Es ist schwer zu sagen, welche Zutat für den unverwechselbaren Geruch, der an Orten des Sommers jeden Tag, von den mittleren Morgenstunden bis in den späten Abend, die Stadt erfüllt und begleitet, die größte Rolle spielt. Sobald die geographische Grenze überschritten ist, die den Norden vom Süden trennt, ist er allgegenwärtig: Am Straßenrand der langen Autofahrten, die zum ersehnten Ziel führen werden, an den kleinen improvisierten Haltepunkten der Bergserpentinen und ihren nicht immer ganz legalen Verkaufsständen, auf Marktplätzen, an den Stammtischen der Fernfahrerlokale, an Tankstellen, an den Strandbuden und Restaurant-Terrassen gehen Kartoffeln, Salz und Öl hier eine olfaktorische Verbindung ein, die nirgends sonst so lebendig ist.
Es scheint, als seien Pommes frites überall und zu allen Stunden da.
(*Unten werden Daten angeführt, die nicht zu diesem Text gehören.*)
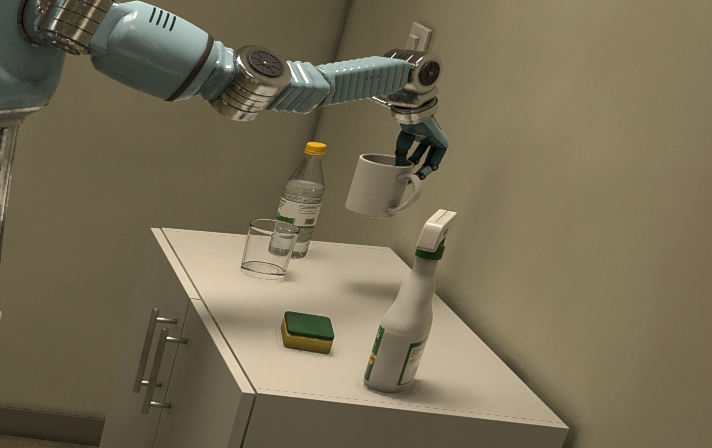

Manch einer macht sich ein Spiel daraus, die zahllosen Aushänge zu zählen, die sie so unermüdlich wie unnötig feilbieten.
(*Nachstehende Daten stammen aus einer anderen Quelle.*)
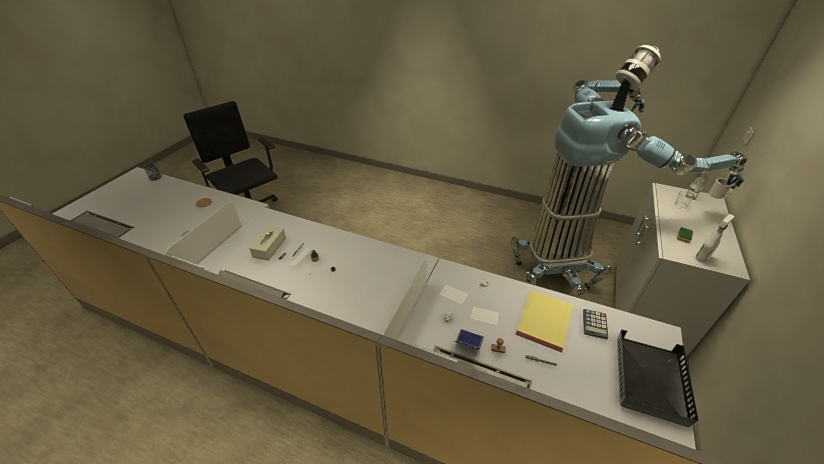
In dieser Allianz aus Kartoffeln und Frittierfett mischen sich zuweilen Rosmarin, hie und da noch andere Kräuter. Hierin liegt wohl der Unterschied zwischen ihrer einfachen, robust aufdringlichen und der leichtfüßigeren, qualitativ gehobeneren Version, die mitunter auch die vertraute Form verlässt und sich in den vermeintlich edleren Mantel keilförmiger Mondviertel kleidet.
Doch so oder so: Pommes frites sind das Salz und die Währung des Sommers, mit der sich Eltern Ruhe und Frieden, Teenager sündige Freiheit, Autofahrer Energie für weitere Stunden am Steuer erkaufen und Camper die magere Urlaubskasse schonen, die Raststätten, Kiosken und Hotels mit geringem Aufwand und ohne jedes Risiko zu einem spielend erwirtschafteten und reichlichen Einkommen verhilft. Sie sind das, was für Käufer und Verkäufer gleichermaßen immer geht.
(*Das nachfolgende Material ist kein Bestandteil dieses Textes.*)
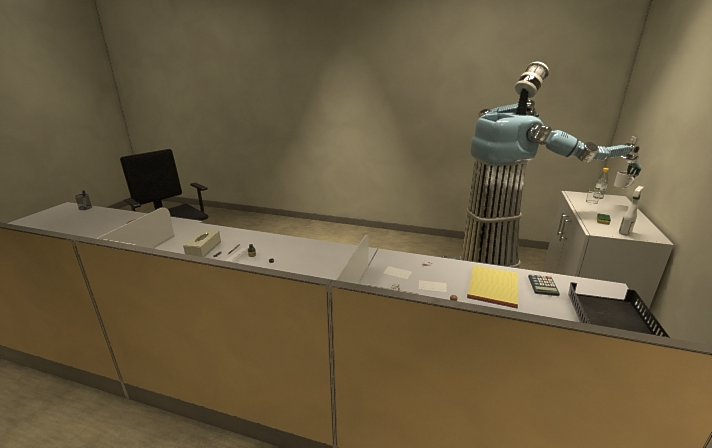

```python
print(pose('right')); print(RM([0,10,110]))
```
Und bei alledem sind sie mehr als eine ungesunde und vernunftferne Ernährungsoption, mehr als eine Notlösung. Sie versinnbildlichen geradezu, was den Sommer ausmacht. Mit ihrer handfesten Unkompliziertheit, der permanenten Präsenz ihres penetranten Geruchs, ihrer goldenen Farbe, ihrer besteckfreien Verspieltheit schaffen sie an Orten des Sommers selbst für diejenigen, die sie nicht verzehren, bleibende Erinnerungen, die für immer das ungetrübte Glück eines strahlend blauen Himmels, eine würzige Landschaft, das Salz auf der Haut in sich einschließen. Pommes frites sind an Orten des Sommers das Selbstverständliche, Verbindende, Universale.
Ihr Geruch, der die Hitze zu umhüllen scheint, kommt mit den Touristen und verschwindet mit ihnen wieder. Mancherorts wirkt seine übergriffige Gegenwart wie eine Heimsuchung, die mit dem Einläuten des Herbstes endlich von dannen zieht. Er verabschiedet sich erst wirklich, wenn die fremden Sprachen die Stadt verlassen haben. Doch letztlich gehört er hierher und dazu und kommt deshalb im nächsten Jahr mit der Zuverlässigkeit der Jahreszeiten wieder. Vielleicht liegt es daran, dass hier, an Orten des Sommers, nichts zerredet und bewertet werden muss, dass hier das Einfache, das Unkomplizierte zu Hause ist.